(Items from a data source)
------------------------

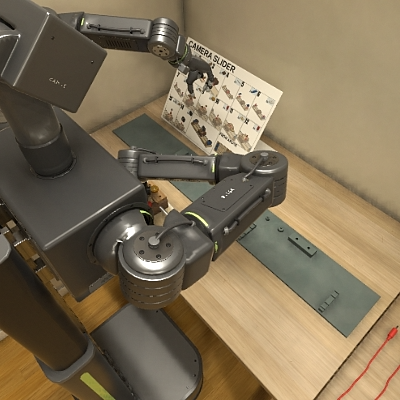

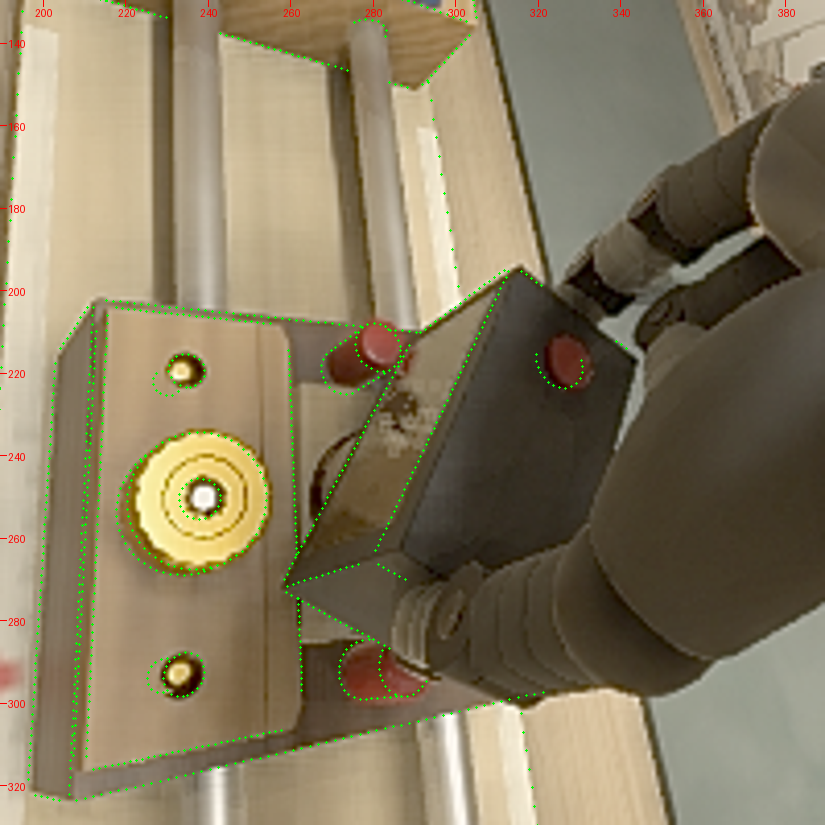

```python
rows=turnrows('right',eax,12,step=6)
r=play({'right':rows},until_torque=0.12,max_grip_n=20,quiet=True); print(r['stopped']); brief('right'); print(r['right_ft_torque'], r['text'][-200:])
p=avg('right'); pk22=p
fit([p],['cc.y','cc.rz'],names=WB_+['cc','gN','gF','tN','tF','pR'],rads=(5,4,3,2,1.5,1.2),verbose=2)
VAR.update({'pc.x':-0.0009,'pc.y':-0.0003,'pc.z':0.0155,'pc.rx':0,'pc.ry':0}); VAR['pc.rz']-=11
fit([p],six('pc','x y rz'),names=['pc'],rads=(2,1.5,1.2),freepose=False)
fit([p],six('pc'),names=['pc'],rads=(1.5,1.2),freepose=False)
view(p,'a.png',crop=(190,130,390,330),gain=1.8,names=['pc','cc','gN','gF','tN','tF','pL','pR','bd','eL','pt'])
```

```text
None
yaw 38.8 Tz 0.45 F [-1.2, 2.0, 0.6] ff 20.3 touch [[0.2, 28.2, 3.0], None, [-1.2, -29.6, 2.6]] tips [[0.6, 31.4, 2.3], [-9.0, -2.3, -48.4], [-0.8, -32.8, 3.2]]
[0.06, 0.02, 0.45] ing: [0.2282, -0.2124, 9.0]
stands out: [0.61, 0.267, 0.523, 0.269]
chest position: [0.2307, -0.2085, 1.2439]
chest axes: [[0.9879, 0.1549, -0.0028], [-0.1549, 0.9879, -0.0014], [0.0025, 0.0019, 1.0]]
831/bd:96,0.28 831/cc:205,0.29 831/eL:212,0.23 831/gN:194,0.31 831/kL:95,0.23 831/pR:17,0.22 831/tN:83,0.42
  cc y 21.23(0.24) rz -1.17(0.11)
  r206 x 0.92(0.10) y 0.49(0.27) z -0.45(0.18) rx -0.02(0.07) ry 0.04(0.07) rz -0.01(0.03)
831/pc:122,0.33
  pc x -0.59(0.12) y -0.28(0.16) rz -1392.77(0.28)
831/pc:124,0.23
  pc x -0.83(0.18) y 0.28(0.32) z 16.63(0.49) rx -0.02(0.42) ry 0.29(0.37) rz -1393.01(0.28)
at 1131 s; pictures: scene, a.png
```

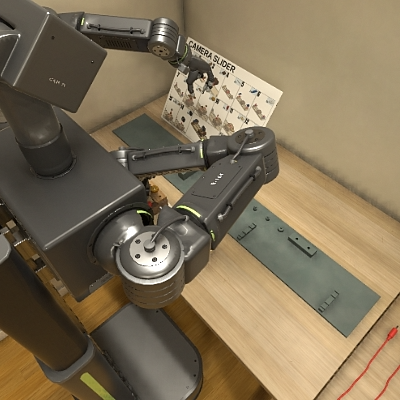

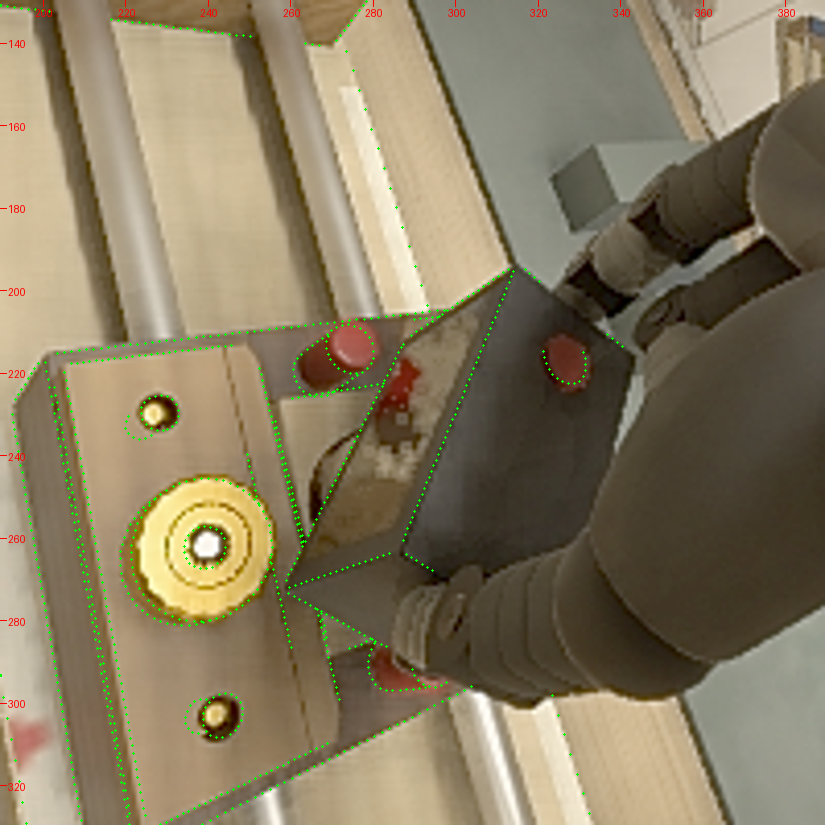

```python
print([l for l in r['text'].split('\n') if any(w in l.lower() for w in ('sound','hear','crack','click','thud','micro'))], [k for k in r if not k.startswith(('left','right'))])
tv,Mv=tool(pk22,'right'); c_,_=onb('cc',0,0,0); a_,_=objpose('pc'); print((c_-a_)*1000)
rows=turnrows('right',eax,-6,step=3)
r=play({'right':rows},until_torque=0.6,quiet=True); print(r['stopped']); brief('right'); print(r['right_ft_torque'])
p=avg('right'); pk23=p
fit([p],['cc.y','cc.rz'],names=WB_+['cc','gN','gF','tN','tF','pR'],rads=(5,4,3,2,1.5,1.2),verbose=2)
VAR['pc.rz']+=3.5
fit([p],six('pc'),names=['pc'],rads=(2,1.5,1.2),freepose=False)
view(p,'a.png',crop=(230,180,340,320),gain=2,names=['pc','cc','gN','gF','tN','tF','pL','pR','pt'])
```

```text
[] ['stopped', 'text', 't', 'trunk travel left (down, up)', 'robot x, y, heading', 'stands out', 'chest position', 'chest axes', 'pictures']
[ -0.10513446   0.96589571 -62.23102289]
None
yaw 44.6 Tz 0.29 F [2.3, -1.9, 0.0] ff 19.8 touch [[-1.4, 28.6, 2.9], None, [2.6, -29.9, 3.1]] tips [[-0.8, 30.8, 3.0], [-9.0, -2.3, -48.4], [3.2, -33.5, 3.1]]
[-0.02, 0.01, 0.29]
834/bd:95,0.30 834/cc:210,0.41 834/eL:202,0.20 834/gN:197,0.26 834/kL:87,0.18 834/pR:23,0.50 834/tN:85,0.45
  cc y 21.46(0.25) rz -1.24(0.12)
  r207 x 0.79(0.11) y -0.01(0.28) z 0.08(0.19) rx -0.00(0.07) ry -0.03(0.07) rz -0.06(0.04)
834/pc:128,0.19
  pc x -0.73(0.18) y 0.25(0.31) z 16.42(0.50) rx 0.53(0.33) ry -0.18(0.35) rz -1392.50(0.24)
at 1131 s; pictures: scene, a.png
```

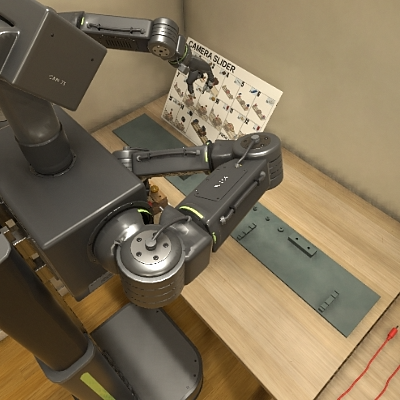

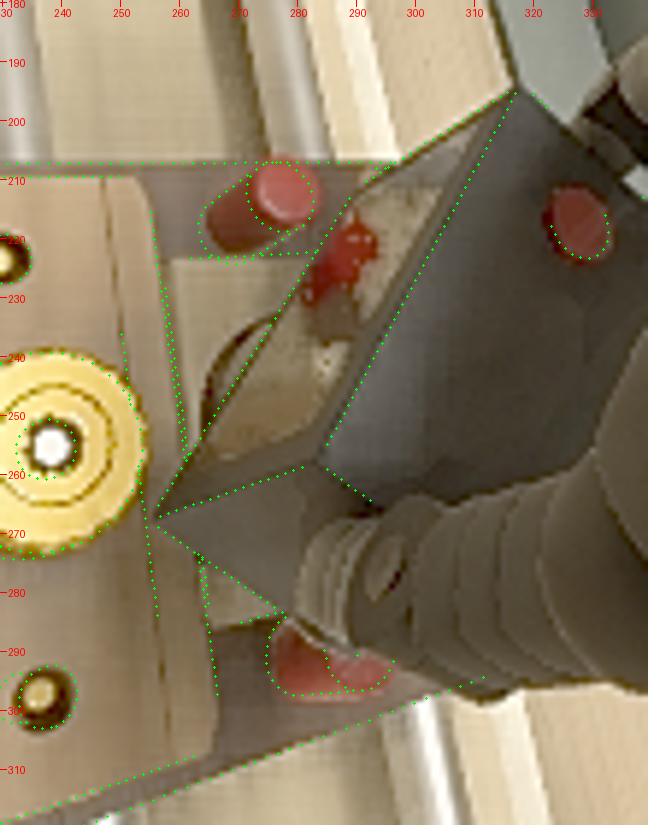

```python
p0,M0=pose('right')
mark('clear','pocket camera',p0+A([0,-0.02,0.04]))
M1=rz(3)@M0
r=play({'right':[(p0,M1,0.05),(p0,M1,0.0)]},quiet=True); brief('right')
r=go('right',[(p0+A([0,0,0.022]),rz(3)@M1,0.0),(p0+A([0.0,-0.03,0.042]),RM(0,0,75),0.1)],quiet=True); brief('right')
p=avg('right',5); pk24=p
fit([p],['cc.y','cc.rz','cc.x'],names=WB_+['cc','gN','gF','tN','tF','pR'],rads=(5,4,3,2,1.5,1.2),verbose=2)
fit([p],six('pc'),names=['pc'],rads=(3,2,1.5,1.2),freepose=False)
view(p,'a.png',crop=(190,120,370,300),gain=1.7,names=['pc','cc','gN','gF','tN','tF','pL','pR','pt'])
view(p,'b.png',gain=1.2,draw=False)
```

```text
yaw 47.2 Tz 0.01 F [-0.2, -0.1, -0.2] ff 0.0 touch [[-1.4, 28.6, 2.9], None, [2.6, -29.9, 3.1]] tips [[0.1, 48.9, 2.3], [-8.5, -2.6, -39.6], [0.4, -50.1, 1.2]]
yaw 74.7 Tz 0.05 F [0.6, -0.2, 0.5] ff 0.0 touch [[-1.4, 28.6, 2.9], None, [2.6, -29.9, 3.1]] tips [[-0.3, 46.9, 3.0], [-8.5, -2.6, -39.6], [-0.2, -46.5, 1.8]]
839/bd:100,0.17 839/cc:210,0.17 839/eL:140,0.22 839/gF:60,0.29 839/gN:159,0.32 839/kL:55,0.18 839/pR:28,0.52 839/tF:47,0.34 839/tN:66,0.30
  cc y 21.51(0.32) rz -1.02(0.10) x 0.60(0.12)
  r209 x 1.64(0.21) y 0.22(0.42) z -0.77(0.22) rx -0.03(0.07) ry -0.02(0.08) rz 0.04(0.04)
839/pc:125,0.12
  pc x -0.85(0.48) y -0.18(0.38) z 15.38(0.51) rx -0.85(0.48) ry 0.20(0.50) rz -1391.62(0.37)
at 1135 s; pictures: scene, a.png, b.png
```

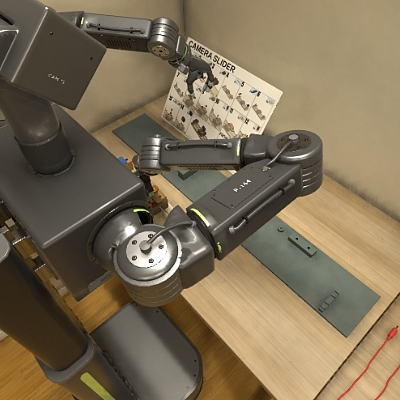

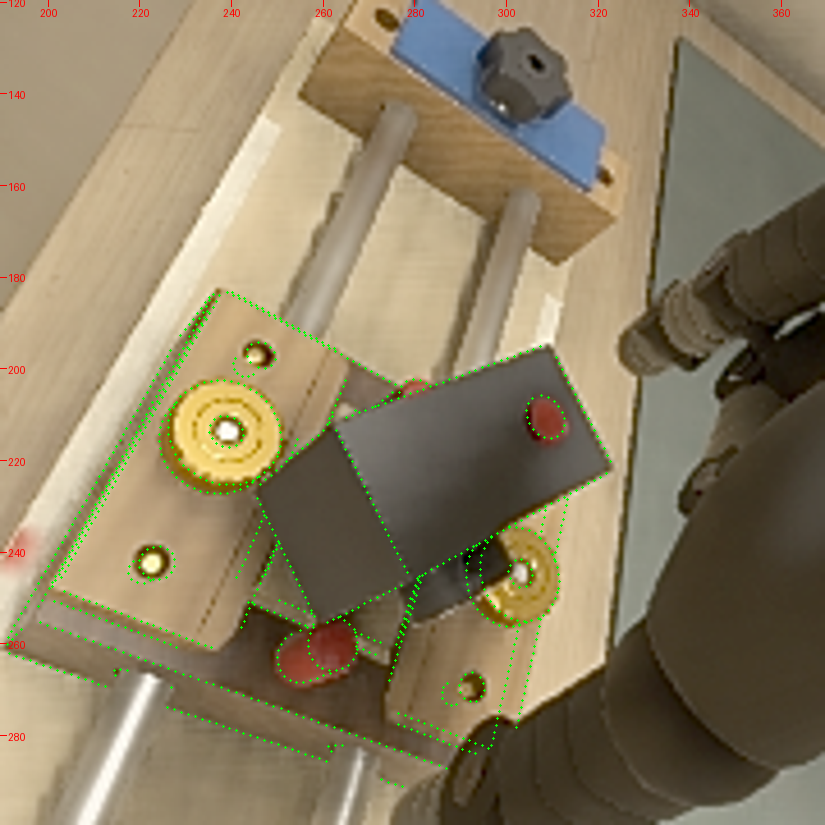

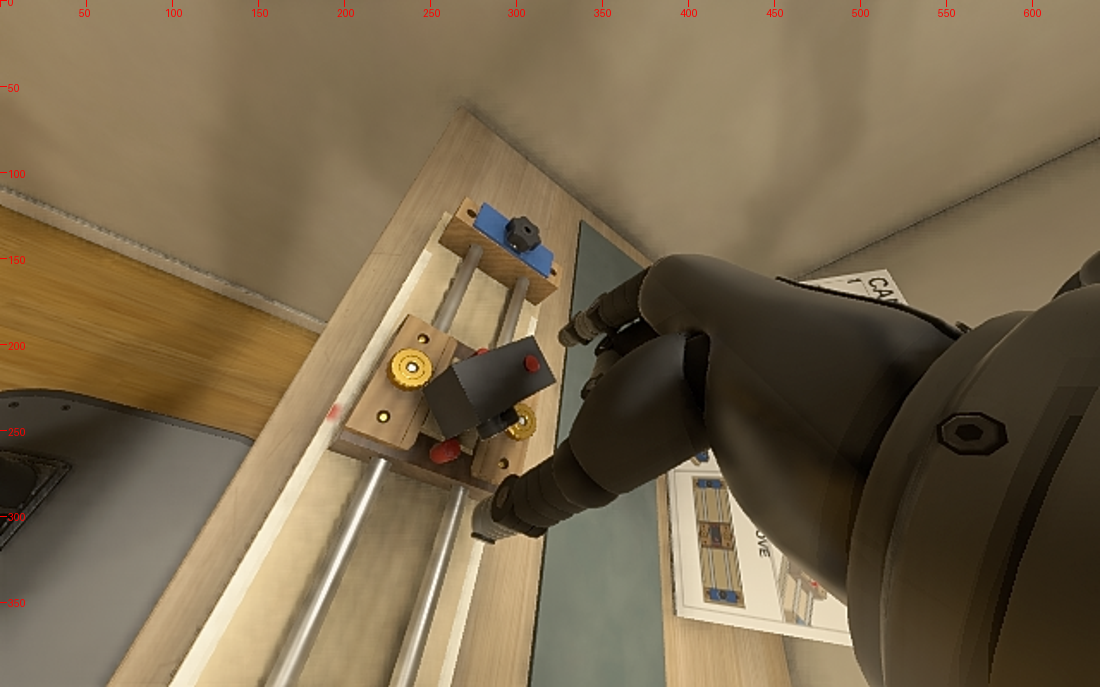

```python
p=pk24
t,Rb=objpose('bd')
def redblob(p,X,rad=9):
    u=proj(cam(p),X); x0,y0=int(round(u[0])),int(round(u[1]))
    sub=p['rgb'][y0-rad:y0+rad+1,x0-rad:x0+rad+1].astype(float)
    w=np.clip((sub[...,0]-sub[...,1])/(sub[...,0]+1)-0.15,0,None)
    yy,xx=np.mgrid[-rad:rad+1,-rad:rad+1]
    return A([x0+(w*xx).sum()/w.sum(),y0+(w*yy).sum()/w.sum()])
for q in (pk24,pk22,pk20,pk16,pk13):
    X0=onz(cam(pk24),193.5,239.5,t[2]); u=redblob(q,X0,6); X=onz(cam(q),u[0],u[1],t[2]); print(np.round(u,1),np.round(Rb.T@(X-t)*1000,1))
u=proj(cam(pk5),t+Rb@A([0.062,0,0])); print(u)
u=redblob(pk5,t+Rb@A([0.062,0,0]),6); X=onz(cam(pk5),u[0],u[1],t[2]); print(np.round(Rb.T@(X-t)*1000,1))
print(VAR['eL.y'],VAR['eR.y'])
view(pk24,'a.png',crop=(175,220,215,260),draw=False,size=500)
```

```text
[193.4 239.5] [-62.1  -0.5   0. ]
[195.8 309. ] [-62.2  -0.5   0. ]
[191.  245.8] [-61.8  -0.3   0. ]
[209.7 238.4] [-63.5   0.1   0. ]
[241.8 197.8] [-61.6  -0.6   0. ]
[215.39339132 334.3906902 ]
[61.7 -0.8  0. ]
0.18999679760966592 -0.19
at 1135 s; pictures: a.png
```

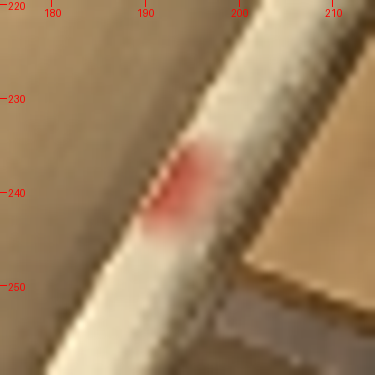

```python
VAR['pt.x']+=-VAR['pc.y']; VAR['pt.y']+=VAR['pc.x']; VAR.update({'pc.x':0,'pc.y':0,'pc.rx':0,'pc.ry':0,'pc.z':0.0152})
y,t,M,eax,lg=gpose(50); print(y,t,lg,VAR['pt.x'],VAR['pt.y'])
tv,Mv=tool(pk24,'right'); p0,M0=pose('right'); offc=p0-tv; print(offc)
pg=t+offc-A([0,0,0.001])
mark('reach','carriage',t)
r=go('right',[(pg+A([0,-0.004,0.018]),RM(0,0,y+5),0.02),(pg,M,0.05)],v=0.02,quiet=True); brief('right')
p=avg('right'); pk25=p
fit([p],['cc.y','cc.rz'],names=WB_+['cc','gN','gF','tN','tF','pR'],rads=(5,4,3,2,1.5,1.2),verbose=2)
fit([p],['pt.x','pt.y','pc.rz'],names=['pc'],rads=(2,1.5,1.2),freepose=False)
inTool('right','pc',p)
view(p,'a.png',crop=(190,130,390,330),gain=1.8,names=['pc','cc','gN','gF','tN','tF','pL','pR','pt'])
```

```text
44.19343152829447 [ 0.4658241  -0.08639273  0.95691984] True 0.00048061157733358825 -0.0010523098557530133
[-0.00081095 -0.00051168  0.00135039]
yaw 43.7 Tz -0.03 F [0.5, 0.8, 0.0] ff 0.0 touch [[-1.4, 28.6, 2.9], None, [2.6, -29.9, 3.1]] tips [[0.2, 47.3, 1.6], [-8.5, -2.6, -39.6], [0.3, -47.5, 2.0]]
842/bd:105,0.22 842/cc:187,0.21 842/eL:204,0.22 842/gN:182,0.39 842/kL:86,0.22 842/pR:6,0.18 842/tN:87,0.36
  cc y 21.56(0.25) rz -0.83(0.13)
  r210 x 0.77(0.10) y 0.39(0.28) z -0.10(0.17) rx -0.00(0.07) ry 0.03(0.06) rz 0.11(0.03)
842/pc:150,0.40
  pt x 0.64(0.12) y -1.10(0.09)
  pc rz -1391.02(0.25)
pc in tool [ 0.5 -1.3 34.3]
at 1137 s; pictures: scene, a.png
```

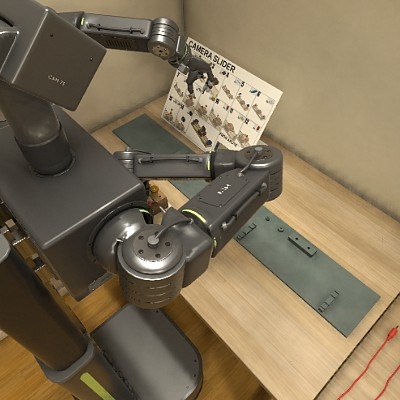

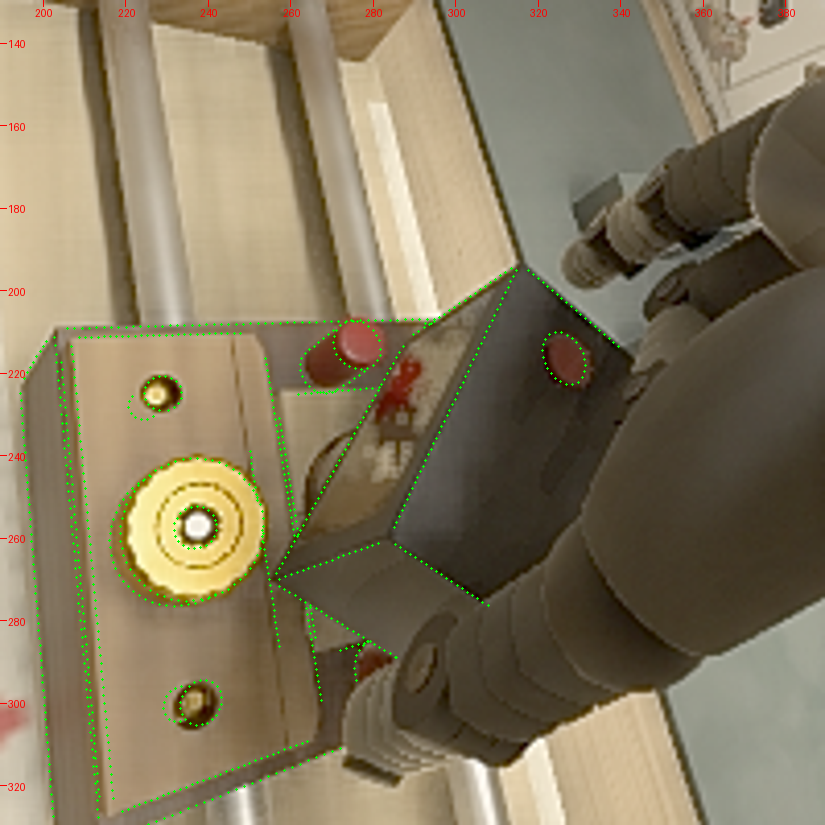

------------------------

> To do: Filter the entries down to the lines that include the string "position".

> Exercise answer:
chest position: [0.2307, -0.2085, 1.2439]
[] ['stopped', 'text', 't', 'trunk travel left (down, up)', 'robot x, y, heading', 'stands out', 'chest position', 'chest axes', 'pictures']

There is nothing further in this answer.